By September 2009, Boyd said, he was telling people the country was in trouble. “I said, why the hell isn’t somebody doing something? I stopped myself in mid-sentence, and I said, ‘Ray, aren’t you somebody? And in fact you’re more guilty than the somebodies out here because you’ve been paying attention.”
Boyd started by creating a grass-roots group called VOILA, which stands for Vote Out Incumbents Liberate America. He wanted to get rid of them all, but the focus was on Congress.
Boyd thought about running against U.S. Sen. Johnny Isakson (R-Ga.) but knew the popular Isakson would beat him, badly. One morning while running on his treadmill, he decided he would run for governor.
Boyd isn’t intimidated by his opposition or impressed by the current members of the General Assembly. Get rid of them all, he has said, despite the fact most are fellow Republicans. He accuses other candidates of being ethically challenged and says former Secretary of State Karen Handel isn’t qualified to be governor because she doesn’t have a college degree.
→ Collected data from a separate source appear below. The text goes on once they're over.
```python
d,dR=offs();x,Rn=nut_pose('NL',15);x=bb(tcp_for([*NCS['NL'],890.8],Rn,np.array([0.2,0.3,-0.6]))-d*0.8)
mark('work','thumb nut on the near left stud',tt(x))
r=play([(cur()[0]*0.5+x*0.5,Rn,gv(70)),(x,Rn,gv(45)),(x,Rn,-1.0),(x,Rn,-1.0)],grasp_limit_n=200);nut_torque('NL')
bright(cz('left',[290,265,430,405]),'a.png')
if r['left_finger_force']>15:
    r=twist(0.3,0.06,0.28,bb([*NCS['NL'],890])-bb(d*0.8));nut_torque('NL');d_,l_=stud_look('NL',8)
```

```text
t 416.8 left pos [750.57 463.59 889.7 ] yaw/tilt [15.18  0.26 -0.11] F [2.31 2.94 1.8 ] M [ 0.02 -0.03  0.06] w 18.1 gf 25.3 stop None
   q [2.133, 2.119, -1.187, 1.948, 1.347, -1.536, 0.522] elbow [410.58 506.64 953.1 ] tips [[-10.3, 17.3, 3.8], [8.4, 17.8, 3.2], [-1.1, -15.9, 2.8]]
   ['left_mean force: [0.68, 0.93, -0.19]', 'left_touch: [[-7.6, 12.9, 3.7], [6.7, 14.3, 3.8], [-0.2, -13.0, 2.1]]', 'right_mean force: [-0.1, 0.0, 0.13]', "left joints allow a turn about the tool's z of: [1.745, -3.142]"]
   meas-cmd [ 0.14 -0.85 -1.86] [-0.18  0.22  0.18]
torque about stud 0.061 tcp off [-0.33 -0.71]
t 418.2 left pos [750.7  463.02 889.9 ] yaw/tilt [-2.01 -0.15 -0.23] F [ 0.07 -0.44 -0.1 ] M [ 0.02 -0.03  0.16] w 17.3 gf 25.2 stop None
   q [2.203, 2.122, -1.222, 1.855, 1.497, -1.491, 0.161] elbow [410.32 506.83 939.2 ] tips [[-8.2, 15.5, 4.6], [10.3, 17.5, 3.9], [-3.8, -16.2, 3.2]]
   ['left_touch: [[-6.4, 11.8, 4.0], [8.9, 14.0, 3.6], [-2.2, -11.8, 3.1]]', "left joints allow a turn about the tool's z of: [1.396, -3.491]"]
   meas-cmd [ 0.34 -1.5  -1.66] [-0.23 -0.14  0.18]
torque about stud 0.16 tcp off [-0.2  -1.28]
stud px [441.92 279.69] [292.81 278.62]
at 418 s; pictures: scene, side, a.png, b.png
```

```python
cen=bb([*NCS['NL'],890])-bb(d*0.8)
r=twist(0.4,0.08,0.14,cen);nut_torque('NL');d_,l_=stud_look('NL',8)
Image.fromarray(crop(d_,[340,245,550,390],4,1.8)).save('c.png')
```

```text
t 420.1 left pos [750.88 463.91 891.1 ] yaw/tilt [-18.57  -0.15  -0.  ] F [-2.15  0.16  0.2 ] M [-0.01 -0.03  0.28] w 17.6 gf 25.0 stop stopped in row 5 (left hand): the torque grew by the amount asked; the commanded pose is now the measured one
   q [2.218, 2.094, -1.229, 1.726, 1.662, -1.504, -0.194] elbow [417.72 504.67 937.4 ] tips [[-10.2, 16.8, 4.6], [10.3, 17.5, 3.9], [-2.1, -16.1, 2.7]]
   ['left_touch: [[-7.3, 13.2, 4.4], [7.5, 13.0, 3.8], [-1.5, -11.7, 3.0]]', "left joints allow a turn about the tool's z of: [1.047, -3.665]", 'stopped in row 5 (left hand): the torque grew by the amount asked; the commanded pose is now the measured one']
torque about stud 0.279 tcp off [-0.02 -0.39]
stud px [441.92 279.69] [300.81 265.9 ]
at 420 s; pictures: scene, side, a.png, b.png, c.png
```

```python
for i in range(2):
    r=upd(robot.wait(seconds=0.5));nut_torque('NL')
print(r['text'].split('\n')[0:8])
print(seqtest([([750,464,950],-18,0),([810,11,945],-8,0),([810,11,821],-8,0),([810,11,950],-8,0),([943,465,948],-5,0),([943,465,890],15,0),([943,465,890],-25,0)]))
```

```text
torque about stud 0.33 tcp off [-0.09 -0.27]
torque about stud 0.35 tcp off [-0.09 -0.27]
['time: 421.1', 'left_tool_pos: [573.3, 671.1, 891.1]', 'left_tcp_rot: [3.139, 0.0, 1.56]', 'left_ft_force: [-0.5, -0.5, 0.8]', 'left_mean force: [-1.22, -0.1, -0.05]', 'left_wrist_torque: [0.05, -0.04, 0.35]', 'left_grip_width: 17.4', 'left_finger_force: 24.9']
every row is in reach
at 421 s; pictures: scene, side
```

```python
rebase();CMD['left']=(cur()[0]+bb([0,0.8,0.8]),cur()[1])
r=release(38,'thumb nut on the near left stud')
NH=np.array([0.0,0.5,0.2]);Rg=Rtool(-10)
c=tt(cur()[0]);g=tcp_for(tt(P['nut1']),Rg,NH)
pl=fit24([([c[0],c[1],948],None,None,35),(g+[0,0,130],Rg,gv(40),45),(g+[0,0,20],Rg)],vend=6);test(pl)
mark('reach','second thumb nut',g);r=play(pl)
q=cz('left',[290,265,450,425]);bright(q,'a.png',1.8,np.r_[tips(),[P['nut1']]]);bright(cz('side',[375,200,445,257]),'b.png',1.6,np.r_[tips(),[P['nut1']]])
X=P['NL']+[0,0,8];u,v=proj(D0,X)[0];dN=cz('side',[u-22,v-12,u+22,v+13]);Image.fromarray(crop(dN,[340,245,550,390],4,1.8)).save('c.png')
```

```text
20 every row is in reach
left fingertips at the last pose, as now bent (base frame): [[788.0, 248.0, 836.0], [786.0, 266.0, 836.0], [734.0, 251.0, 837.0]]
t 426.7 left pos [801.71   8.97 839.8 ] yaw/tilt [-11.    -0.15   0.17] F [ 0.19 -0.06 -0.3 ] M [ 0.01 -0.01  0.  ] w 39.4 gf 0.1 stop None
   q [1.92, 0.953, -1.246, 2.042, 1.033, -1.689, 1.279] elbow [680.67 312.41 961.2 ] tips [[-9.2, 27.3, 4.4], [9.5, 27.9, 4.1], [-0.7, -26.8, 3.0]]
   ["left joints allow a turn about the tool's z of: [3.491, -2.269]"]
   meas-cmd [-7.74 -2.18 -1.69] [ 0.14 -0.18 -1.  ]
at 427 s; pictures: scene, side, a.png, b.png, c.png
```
Boyd is annoyed when it’s assumed he’s another Guy Millner. Millner, like Boyd, was a wealthy businessman who burst onto the scene with a self-funded bid for governor in 1994. Millner was the GOP nominee but lost that race and statewide runs in 1996 and 1998.
“I object to being compared with Guy Millner,” Boyd said. “Don’t compare me to someone else.”
Campaigns like the one Boyd is launching tend to have a short shelf life, said Chuck Clay, a former state Republican Party chairman and former state senator from Marietta.
“You never say never in politics or business,” Clay said. “Ross Perot showed what can happen with money and a message. But remember where Perot ended up.”
But, Clay said, should Boyd and the GOP fail to resolve their beef over the loyalty oath, Boyd could cause problems for Republicans in November if he carries through on his threat to run as an independent.
“It certainly creates much greater potential that he becomes a true spoiler,” Clay said, because Boyd would likely siphon votes away from the Republican nominee.
Getting his message out
There’s still the question of how a political unknown persuades enough voters over the next three months to make him their nominee for governor. Even with $2 million.
Boyd won’t give away much about his strategy. He references six degrees of separation, the concept that everyone is connected to everyone else within six steps.
He gets his message to one person, who sends it on to more. “Pretty soon your message can go through a tremendous number of people and somewhere you’re all connected,” he said.
He has no plans to hire a political consultant, although at least five have called to offer their services. He sent them all packing because they all wanted him to change — change who he is, change how he talks.
They wanted him to spend his $2 million on TV ads. But Boyd said in his real estate business, he advertised little.
Boyd knows that once he deposited that $2 million into his campaign account, he could only get $250,000 back under state law. Boyd didn’t become rich by squandering cash, making it unlikely he’d let it go to waste.
And anyway, after he decided to run, Boyd’s adult son asked if his father had “lost his ever-loving mind.” Boyd’s response:
“I said I have no choice, son. I feel duty-bound to do this.”